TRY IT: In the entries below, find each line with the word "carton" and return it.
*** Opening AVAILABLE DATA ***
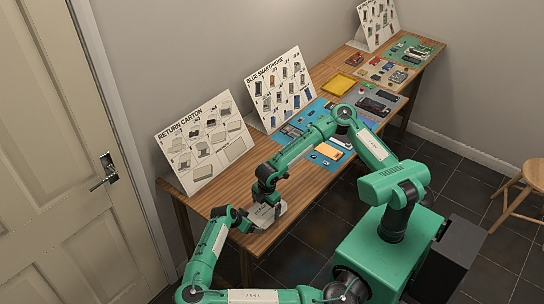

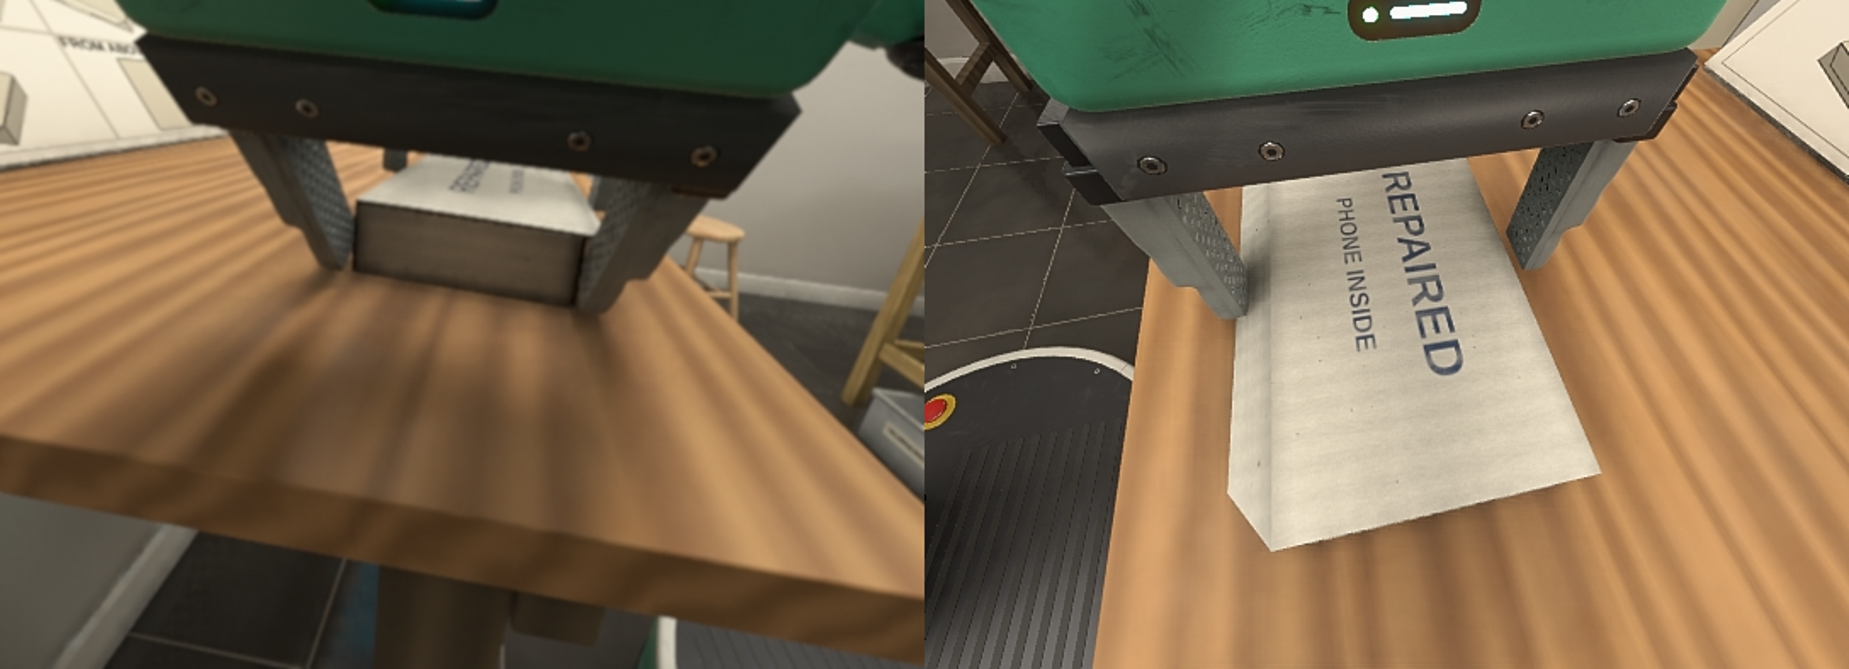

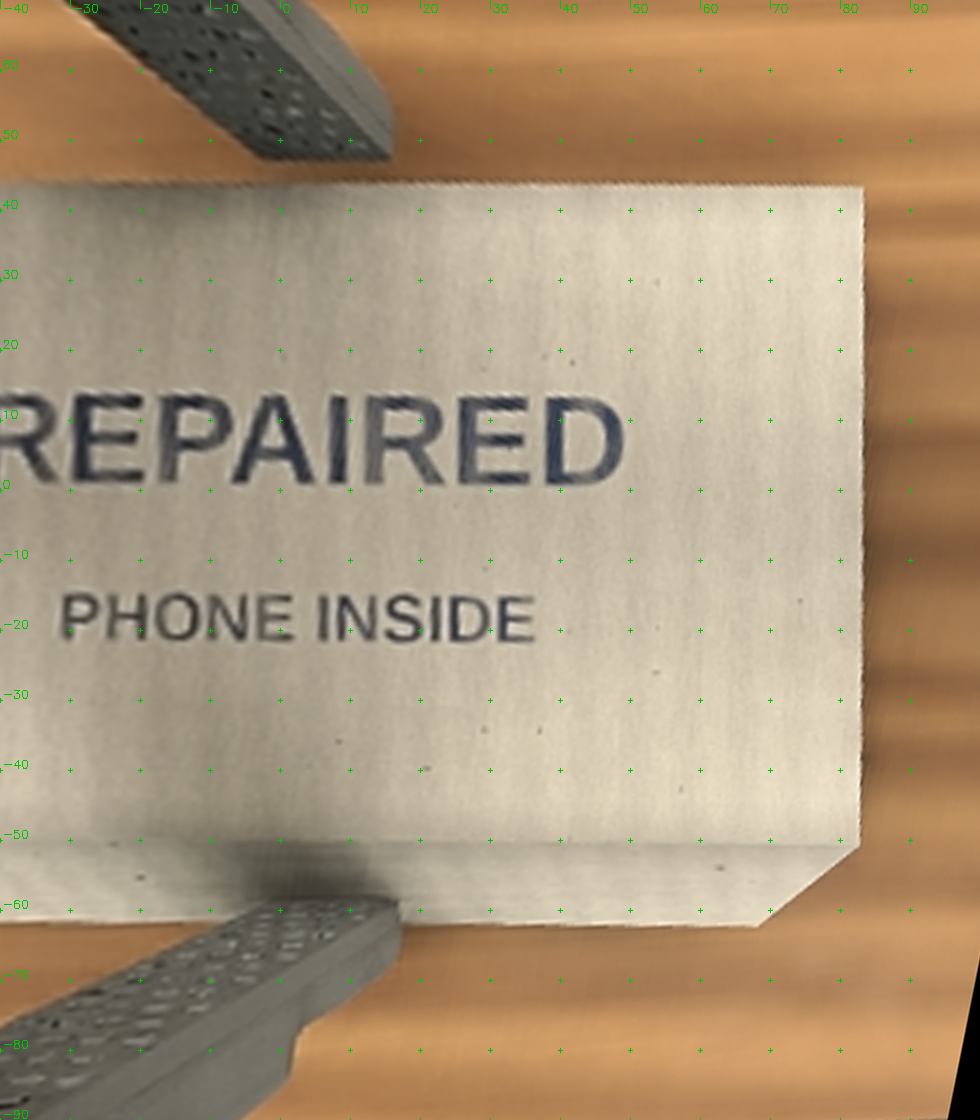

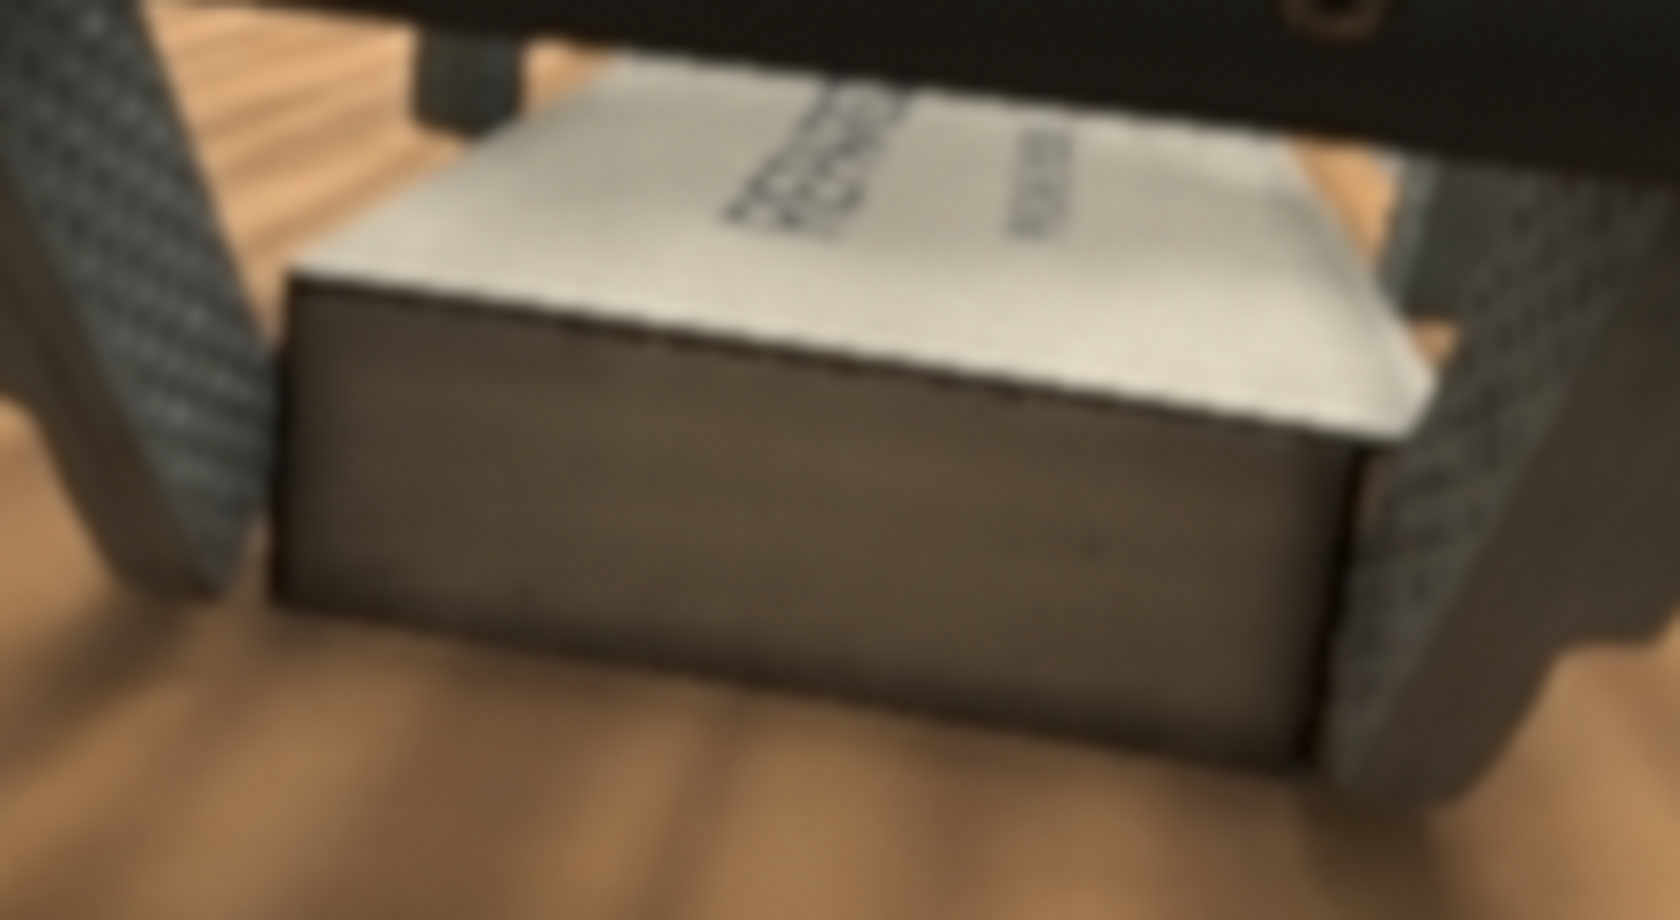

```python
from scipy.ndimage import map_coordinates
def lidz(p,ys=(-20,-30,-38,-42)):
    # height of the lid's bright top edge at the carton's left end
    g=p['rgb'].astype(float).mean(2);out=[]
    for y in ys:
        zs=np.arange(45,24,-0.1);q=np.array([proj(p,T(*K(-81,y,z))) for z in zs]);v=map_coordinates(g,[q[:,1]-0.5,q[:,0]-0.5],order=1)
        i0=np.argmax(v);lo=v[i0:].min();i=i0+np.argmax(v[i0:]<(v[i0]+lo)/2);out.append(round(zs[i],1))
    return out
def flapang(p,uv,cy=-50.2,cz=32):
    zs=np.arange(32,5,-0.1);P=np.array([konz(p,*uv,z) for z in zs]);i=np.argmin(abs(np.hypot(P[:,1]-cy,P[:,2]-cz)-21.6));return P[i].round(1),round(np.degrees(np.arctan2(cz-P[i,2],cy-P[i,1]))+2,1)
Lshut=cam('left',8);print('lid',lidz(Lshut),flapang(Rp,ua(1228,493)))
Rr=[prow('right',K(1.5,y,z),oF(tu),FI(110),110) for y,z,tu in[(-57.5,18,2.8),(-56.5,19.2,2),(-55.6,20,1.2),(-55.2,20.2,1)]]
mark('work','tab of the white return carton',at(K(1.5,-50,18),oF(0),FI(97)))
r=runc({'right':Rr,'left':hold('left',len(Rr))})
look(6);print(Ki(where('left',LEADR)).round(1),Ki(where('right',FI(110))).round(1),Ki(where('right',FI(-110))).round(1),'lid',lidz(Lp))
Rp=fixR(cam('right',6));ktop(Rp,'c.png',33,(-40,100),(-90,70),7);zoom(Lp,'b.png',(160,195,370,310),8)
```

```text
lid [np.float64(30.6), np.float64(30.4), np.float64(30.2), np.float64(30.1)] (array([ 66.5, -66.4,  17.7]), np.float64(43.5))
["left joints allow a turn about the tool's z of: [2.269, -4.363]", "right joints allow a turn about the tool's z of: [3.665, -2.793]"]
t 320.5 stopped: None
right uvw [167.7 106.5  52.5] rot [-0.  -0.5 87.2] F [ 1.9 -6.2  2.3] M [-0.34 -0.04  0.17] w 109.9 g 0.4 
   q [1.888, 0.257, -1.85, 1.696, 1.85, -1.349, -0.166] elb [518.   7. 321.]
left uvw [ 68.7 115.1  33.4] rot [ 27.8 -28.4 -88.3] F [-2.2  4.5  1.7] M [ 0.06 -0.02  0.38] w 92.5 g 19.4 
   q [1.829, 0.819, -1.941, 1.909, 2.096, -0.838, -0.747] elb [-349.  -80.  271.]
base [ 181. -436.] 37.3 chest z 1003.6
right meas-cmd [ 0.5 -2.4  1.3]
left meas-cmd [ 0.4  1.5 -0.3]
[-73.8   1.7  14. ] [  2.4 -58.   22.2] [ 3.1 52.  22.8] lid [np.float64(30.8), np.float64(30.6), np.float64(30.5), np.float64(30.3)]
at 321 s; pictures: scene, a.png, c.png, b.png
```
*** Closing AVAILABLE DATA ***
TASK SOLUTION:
    # height of the lid's bright top edge at the carton's left end
mark('work','tab of the white return carton',at(K(1.5,-50,18),oF(0),FI(97)))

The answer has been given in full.